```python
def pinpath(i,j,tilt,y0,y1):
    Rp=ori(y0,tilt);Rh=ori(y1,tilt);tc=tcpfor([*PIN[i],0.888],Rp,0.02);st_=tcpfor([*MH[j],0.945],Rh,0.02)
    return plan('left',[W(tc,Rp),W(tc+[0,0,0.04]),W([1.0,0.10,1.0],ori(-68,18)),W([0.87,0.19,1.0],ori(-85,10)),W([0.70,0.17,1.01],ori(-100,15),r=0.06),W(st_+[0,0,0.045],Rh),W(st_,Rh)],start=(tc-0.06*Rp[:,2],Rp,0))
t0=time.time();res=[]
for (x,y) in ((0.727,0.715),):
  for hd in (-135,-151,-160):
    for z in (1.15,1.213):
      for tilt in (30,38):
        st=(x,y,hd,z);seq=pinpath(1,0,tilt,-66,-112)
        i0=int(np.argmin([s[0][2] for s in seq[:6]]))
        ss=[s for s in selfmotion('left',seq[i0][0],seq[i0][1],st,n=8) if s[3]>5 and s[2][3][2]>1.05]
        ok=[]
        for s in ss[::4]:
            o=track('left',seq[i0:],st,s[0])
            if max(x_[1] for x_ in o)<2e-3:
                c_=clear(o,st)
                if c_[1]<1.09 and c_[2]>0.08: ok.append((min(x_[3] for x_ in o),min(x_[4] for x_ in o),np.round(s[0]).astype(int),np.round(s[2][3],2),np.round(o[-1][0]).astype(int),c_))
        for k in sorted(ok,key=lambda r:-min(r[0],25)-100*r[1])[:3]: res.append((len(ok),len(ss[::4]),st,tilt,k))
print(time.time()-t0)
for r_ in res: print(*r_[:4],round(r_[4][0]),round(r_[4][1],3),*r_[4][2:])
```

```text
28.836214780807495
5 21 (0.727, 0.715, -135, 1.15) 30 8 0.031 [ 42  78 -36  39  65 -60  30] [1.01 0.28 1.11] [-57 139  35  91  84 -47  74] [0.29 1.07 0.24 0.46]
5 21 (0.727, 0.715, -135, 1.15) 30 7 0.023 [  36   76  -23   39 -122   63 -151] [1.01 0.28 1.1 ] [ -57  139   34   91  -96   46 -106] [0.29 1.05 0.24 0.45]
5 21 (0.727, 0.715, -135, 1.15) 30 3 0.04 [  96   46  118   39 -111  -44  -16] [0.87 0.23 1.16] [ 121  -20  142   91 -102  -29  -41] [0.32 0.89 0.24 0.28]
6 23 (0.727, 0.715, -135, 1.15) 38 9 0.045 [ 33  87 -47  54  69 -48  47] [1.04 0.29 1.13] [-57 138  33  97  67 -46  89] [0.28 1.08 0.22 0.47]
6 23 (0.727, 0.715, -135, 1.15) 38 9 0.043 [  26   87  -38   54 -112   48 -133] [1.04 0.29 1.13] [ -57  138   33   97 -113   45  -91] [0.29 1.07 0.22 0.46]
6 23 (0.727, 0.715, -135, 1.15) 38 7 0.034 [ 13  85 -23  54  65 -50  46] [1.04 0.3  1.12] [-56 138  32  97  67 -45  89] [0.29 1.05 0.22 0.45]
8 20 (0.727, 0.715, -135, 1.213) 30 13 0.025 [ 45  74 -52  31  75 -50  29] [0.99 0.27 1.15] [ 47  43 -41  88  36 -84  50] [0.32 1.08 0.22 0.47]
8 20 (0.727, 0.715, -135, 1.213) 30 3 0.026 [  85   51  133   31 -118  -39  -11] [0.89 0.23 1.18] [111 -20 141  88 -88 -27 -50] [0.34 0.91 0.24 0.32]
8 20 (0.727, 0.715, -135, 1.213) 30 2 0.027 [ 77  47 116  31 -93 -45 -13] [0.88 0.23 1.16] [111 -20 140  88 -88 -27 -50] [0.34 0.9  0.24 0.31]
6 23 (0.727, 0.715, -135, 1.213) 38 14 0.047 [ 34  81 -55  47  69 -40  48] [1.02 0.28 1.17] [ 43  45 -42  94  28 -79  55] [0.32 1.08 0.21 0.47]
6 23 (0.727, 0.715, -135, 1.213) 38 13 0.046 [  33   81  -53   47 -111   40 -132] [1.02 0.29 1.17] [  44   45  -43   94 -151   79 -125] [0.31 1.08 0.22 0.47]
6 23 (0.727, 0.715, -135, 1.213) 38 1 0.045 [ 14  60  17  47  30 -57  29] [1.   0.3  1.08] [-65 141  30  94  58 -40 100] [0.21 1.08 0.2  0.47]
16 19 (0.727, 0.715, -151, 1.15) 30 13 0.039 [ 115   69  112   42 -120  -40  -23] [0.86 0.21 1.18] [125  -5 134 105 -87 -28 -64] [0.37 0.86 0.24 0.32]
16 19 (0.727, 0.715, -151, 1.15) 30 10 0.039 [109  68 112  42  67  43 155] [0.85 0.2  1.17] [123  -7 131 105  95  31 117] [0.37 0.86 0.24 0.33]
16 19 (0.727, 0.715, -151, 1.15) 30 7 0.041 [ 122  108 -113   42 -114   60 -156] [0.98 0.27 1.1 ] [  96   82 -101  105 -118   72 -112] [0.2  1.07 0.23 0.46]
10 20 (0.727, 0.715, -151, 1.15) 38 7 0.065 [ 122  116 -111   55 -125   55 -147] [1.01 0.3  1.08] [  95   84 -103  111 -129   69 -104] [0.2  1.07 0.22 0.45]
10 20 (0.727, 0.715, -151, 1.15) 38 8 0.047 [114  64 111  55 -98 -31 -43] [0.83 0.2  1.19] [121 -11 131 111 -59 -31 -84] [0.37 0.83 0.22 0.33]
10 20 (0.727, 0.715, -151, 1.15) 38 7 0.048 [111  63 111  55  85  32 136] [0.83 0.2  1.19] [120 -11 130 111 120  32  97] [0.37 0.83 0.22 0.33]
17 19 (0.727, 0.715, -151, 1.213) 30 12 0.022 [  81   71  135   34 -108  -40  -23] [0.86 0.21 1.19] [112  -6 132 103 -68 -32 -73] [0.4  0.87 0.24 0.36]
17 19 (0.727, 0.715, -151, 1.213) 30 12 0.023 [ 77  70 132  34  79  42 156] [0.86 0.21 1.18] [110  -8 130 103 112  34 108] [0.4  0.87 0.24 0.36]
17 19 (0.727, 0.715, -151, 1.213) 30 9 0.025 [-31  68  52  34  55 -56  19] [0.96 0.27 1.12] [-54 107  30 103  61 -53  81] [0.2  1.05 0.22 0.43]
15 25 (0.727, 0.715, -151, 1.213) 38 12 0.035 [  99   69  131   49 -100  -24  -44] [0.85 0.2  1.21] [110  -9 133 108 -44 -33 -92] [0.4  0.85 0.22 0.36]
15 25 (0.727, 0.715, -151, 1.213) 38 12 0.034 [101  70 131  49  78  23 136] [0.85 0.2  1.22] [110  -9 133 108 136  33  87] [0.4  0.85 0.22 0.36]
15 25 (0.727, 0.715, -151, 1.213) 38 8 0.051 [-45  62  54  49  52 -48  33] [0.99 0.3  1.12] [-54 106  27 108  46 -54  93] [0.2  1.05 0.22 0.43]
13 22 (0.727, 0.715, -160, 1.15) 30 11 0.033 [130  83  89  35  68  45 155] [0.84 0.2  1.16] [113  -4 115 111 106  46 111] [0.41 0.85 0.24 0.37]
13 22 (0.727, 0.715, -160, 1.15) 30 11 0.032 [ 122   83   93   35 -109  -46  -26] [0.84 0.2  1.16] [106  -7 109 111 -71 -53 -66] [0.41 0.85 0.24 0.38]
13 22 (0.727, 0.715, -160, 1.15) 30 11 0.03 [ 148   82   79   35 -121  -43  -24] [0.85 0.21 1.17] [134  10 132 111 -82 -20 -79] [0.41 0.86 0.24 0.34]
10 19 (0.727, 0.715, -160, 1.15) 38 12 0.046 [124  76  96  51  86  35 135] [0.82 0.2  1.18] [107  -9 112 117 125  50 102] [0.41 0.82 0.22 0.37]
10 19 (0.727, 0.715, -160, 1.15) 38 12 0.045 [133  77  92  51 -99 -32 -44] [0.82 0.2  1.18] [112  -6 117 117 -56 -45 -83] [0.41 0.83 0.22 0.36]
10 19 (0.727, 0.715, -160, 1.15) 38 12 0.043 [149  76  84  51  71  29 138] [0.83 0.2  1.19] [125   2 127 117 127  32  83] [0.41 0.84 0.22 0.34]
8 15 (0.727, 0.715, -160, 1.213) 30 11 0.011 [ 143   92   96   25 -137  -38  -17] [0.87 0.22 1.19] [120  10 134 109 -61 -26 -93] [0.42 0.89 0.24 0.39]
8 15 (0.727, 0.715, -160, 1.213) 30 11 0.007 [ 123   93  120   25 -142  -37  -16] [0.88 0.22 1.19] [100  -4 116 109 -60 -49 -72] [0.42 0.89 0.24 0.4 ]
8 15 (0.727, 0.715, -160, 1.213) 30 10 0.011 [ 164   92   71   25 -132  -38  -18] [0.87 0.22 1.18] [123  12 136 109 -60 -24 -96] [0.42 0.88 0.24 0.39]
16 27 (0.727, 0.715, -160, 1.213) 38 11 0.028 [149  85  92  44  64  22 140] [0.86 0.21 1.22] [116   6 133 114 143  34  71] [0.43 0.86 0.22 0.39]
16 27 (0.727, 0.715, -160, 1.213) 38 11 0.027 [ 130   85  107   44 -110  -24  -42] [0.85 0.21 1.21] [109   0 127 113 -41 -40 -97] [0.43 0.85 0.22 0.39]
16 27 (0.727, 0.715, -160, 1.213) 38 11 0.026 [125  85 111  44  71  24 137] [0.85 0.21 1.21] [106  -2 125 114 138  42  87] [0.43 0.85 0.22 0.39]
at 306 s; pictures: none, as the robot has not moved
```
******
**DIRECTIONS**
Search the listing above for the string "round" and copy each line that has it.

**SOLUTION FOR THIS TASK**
                if c_[1]<1.09 and c_[2]>0.08: ok.append((min(x_[3] for x_ in o),min(x_[4] for x_ in o),np.round(s[0]).astype(int),np.round(s[2][3],2),np.round(o[-1][0]).astype(int),c_))
for r_ in res: print(*r_[:4],round(r_[4][0]),round(r_[4][1],3),*r_[4][2:])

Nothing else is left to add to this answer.